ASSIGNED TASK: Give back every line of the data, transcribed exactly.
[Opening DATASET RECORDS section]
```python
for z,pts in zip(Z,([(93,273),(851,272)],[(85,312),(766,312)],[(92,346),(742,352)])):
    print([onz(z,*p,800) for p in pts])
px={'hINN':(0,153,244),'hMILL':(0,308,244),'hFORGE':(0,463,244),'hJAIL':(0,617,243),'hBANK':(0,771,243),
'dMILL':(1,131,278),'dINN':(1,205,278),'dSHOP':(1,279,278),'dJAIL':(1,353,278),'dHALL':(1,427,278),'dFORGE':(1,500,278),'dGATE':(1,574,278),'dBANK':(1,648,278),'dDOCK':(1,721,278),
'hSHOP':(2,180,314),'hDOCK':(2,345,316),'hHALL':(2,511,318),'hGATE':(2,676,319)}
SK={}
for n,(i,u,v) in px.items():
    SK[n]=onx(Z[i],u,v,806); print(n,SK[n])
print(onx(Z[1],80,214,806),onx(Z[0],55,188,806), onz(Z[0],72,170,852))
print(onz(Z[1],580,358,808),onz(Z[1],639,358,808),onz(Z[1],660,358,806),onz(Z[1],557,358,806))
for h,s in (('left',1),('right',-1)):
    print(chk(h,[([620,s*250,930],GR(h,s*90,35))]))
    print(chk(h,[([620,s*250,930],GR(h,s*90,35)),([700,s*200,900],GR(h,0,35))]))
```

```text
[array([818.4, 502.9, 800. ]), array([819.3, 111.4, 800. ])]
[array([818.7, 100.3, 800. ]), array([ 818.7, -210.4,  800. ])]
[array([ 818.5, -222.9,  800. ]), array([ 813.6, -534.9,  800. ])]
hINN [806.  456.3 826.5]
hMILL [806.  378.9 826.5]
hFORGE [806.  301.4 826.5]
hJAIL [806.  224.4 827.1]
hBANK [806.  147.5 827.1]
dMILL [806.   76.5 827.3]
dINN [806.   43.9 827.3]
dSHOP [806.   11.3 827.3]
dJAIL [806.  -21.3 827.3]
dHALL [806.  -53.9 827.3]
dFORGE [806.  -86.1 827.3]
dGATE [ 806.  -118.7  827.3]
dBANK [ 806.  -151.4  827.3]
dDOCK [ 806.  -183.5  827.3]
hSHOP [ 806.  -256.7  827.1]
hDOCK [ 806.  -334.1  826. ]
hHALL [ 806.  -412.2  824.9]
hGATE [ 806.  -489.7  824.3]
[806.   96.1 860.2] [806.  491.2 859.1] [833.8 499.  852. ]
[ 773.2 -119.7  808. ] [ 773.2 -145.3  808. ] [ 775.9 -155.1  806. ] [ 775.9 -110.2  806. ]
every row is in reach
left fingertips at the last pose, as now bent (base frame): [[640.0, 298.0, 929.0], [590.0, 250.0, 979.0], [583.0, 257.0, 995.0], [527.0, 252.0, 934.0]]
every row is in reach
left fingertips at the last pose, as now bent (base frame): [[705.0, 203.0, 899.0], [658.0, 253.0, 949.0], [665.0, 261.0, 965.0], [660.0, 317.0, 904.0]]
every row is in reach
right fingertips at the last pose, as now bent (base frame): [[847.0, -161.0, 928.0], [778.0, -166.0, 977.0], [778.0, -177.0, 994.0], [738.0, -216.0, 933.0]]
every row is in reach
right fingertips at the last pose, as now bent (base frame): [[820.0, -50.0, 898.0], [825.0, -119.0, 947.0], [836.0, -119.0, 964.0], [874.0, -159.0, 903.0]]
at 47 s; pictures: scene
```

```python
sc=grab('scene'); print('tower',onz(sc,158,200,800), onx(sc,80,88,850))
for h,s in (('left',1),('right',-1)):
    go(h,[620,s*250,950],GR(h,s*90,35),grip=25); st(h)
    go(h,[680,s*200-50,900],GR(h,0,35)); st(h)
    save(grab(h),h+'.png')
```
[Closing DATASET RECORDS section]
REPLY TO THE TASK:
```python
for z,pts in zip(Z,([(93,273),(851,272)],[(85,312),(766,312)],[(92,346),(742,352)])):
    print([onz(z,*p,800) for p in pts])
px={'hINN':(0,153,244),'hMILL':(0,308,244),'hFORGE':(0,463,244),'hJAIL':(0,617,243),'hBANK':(0,771,243),
'dMILL':(1,131,278),'dINN':(1,205,278),'dSHOP':(1,279,278),'dJAIL':(1,353,278),'dHALL':(1,427,278),'dFORGE':(1,500,278),'dGATE':(1,574,278),'dBANK':(1,648,278),'dDOCK':(1,721,278),
'hSHOP':(2,180,314),'hDOCK':(2,345,316),'hHALL':(2,511,318),'hGATE':(2,676,319)}
SK={}
for n,(i,u,v) in px.items():
    SK[n]=onx(Z[i],u,v,806); print(n,SK[n])
print(onx(Z[1],80,214,806),onx(Z[0],55,188,806), onz(Z[0],72,170,852))
print(onz(Z[1],580,358,808),onz(Z[1],639,358,808),onz(Z[1],660,358,806),onz(Z[1],557,358,806))
for h,s in (('left',1),('right',-1)):
    print(chk(h,[([620,s*250,930],GR(h,s*90,35))]))
    print(chk(h,[([620,s*250,930],GR(h,s*90,35)),([700,s*200,900],GR(h,0,35))]))
```

```text
[array([818.4, 502.9, 800. ]), array([819.3, 111.4, 800. ])]
[array([818.7, 100.3, 800. ]), array([ 818.7, -210.4,  800. ])]
[array([ 818.5, -222.9,  800. ]), array([ 813.6, -534.9,  800. ])]
hINN [806.  456.3 826.5]
hMILL [806.  378.9 826.5]
hFORGE [806.  301.4 826.5]
hJAIL [806.  224.4 827.1]
hBANK [806.  147.5 827.1]
dMILL [806.   76.5 827.3]
dINN [806.   43.9 827.3]
dSHOP [806.   11.3 827.3]
dJAIL [806.  -21.3 827.3]
dHALL [806.  -53.9 827.3]
dFORGE [806.  -86.1 827.3]
dGATE [ 806.  -118.7  827.3]
dBANK [ 806.  -151.4  827.3]
dDOCK [ 806.  -183.5  827.3]
hSHOP [ 806.  -256.7  827.1]
hDOCK [ 806.  -334.1  826. ]
hHALL [ 806.  -412.2  824.9]
hGATE [ 806.  -489.7  824.3]
[806.   96.1 860.2] [806.  491.2 859.1] [833.8 499.  852. ]
[ 773.2 -119.7  808. ] [ 773.2 -145.3  808. ] [ 775.9 -155.1  806. ] [ 775.9 -110.2  806. ]
every row is in reach
left fingertips at the last pose, as now bent (base frame): [[640.0, 298.0, 929.0], [590.0, 250.0, 979.0], [583.0, 257.0, 995.0], [527.0, 252.0, 934.0]]
every row is in reach
left fingertips at the last pose, as now bent (base frame): [[705.0, 203.0, 899.0], [658.0, 253.0, 949.0], [665.0, 261.0, 965.0], [660.0, 317.0, 904.0]]
every row is in reach
right fingertips at the last pose, as now bent (base frame): [[847.0, -161.0, 928.0], [778.0, -166.0, 977.0], [778.0, -177.0, 994.0], [738.0, -216.0, 933.0]]
every row is in reach
right fingertips at the last pose, as now bent (base frame): [[820.0, -50.0, 898.0], [825.0, -119.0, 947.0], [836.0, -119.0, 964.0], [874.0, -159.0, 903.0]]
at 47 s; pictures: scene
```

```python
sc=grab('scene'); print('tower',onz(sc,158,200,800), onx(sc,80,88,850))
for h,s in (('left',1),('right',-1)):
    go(h,[620,s*250,950],GR(h,s*90,35),grip=25); st(h)
    go(h,[680,s*200-50,900],GR(h,0,35)); st(h)
    save(grab(h),h+'.png')
```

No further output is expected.